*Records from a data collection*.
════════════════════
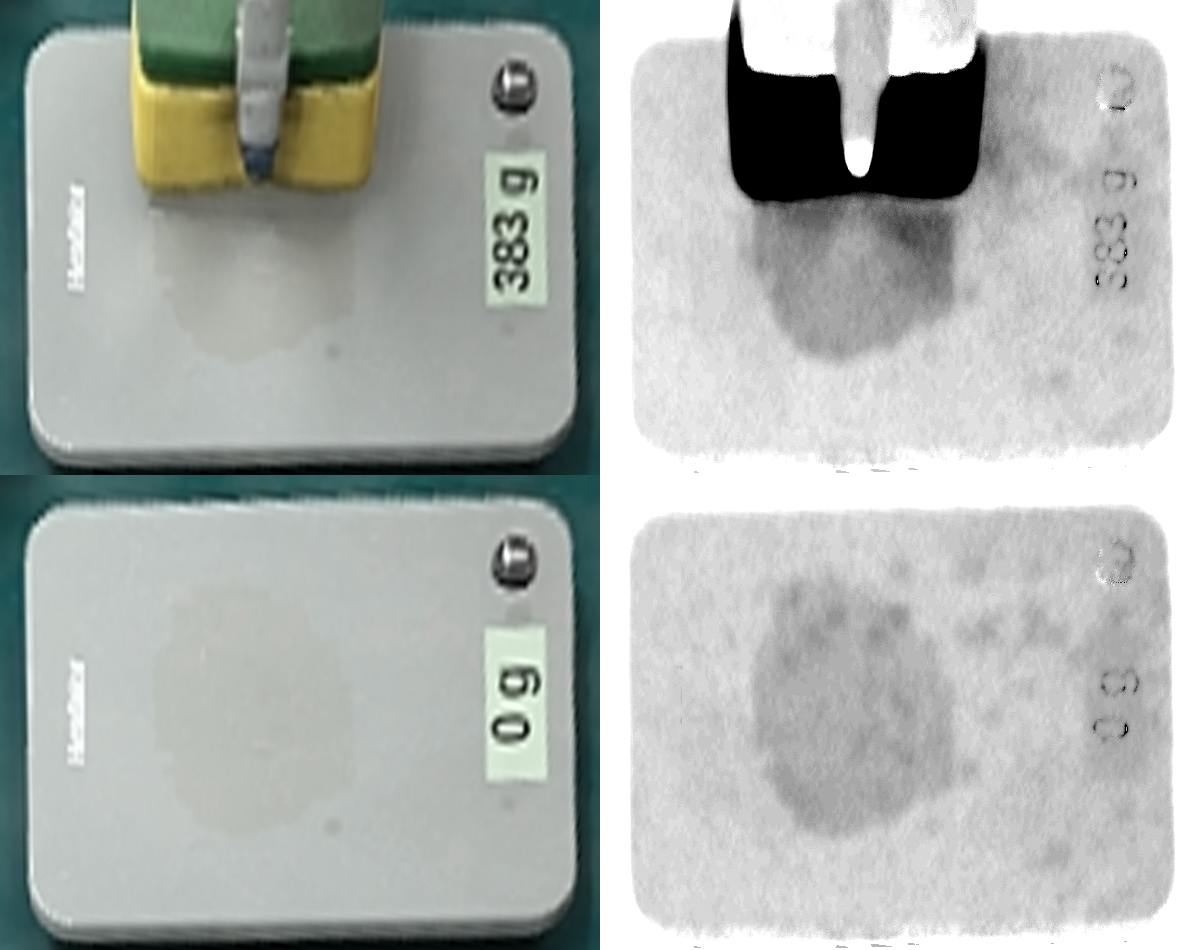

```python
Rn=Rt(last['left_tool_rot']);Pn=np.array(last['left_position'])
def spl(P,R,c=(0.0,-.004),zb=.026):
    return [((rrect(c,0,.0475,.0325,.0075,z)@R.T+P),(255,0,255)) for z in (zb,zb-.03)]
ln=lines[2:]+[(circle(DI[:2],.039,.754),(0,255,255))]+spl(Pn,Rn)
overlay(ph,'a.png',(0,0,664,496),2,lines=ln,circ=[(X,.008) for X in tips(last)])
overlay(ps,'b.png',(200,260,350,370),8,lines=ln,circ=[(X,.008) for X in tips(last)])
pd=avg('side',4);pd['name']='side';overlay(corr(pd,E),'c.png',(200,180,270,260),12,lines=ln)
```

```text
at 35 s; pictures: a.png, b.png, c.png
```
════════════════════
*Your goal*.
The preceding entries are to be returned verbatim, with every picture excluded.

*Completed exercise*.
```python
Rn=Rt(last['left_tool_rot']);Pn=np.array(last['left_position'])
def spl(P,R,c=(0.0,-.004),zb=.026):
    return [((rrect(c,0,.0475,.0325,.0075,z)@R.T+P),(255,0,255)) for z in (zb,zb-.03)]
ln=lines[2:]+[(circle(DI[:2],.039,.754),(0,255,255))]+spl(Pn,Rn)
overlay(ph,'a.png',(0,0,664,496),2,lines=ln,circ=[(X,.008) for X in tips(last)])
overlay(ps,'b.png',(200,260,350,370),8,lines=ln,circ=[(X,.008) for X in tips(last)])
pd=avg('side',4);pd['name']='side';overlay(corr(pd,E),'c.png',(200,180,270,260),12,lines=ln)
```

```text
at 35 s; pictures: a.png, b.png, c.png
```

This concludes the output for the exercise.